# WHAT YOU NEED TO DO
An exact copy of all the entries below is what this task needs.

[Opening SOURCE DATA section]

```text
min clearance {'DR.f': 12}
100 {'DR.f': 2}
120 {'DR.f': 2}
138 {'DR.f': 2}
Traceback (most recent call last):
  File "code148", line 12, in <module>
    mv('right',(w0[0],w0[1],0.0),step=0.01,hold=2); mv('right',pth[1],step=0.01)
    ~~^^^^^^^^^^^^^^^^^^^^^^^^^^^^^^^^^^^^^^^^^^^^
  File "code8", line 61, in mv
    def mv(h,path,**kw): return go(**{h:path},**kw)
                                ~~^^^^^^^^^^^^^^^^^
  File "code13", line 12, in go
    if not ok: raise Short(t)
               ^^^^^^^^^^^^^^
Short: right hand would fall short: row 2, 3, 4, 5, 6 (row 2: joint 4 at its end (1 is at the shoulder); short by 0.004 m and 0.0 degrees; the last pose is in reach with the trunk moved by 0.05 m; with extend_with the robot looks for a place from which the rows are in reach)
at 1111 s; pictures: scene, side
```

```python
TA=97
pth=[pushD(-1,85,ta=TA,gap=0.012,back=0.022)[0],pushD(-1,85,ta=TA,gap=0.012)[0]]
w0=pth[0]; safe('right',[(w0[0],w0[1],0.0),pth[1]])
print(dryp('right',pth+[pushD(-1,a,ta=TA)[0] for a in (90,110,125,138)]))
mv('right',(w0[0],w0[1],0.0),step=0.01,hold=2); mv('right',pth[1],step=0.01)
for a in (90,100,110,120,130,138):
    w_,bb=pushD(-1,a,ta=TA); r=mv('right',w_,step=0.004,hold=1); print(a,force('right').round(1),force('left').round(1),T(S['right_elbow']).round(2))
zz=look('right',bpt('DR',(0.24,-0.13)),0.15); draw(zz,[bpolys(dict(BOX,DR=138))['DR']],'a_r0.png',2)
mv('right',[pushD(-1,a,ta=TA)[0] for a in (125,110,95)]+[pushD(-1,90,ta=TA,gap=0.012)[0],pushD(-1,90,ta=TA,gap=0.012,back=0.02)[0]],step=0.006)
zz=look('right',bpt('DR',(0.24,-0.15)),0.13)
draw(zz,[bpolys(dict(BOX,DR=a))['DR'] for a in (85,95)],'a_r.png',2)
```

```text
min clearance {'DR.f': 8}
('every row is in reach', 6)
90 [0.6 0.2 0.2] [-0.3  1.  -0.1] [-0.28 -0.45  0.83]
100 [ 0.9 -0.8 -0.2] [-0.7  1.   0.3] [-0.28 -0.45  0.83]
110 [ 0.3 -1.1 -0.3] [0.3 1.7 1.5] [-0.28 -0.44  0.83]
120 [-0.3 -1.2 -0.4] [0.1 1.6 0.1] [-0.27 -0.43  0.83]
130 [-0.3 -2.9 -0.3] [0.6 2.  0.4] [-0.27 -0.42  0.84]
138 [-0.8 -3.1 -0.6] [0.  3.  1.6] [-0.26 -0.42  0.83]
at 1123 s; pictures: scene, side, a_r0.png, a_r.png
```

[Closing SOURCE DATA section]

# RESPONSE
```text
min clearance {'DR.f': 12}
100 {'DR.f': 2}
120 {'DR.f': 2}
138 {'DR.f': 2}
Traceback (most recent call last):
  File "code148", line 12, in <module>
    mv('right',(w0[0],w0[1],0.0),step=0.01,hold=2); mv('right',pth[1],step=0.01)
    ~~^^^^^^^^^^^^^^^^^^^^^^^^^^^^^^^^^^^^^^^^^^^^
  File "code8", line 61, in mv
    def mv(h,path,**kw): return go(**{h:path},**kw)
                                ~~^^^^^^^^^^^^^^^^^
  File "code13", line 12, in go
    if not ok: raise Short(t)
               ^^^^^^^^^^^^^^
Short: right hand would fall short: row 2, 3, 4, 5, 6 (row 2: joint 4 at its end (1 is at the shoulder); short by 0.004 m and 0.0 degrees; the last pose is in reach with the trunk moved by 0.05 m; with extend_with the robot looks for a place from which the rows are in reach)
at 1111 s; pictures: scene, side
```

```python
TA=97
pth=[pushD(-1,85,ta=TA,gap=0.012,back=0.022)[0],pushD(-1,85,ta=TA,gap=0.012)[0]]
w0=pth[0]; safe('right',[(w0[0],w0[1],0.0),pth[1]])
print(dryp('right',pth+[pushD(-1,a,ta=TA)[0] for a in (90,110,125,138)]))
mv('right',(w0[0],w0[1],0.0),step=0.01,hold=2); mv('right',pth[1],step=0.01)
for a in (90,100,110,120,130,138):
    w_,bb=pushD(-1,a,ta=TA); r=mv('right',w_,step=0.004,hold=1); print(a,force('right').round(1),force('left').round(1),T(S['right_elbow']).round(2))
zz=look('right',bpt('DR',(0.24,-0.13)),0.15); draw(zz,[bpolys(dict(BOX,DR=138))['DR']],'a_r0.png',2)
mv('right',[pushD(-1,a,ta=TA)[0] for a in (125,110,95)]+[pushD(-1,90,ta=TA,gap=0.012)[0],pushD(-1,90,ta=TA,gap=0.012,back=0.02)[0]],step=0.006)
zz=look('right',bpt('DR',(0.24,-0.15)),0.13)
draw(zz,[bpolys(dict(BOX,DR=a))['DR'] for a in (85,95)],'a_r.png',2)
```

```text
min clearance {'DR.f': 8}
('every row is in reach', 6)
90 [0.6 0.2 0.2] [-0.3  1.  -0.1] [-0.28 -0.45  0.83]
100 [ 0.9 -0.8 -0.2] [-0.7  1.   0.3] [-0.28 -0.45  0.83]
110 [ 0.3 -1.1 -0.3] [0.3 1.7 1.5] [-0.28 -0.44  0.83]
120 [-0.3 -1.2 -0.4] [0.1 1.6 0.1] [-0.27 -0.43  0.83]
130 [-0.3 -2.9 -0.3] [0.6 2.  0.4] [-0.27 -0.42  0.84]
138 [-0.8 -3.1 -0.6] [0.  3.  1.6] [-0.26 -0.42  0.83]
at 1123 s; pictures: scene, side, a_r0.png, a_r.png
```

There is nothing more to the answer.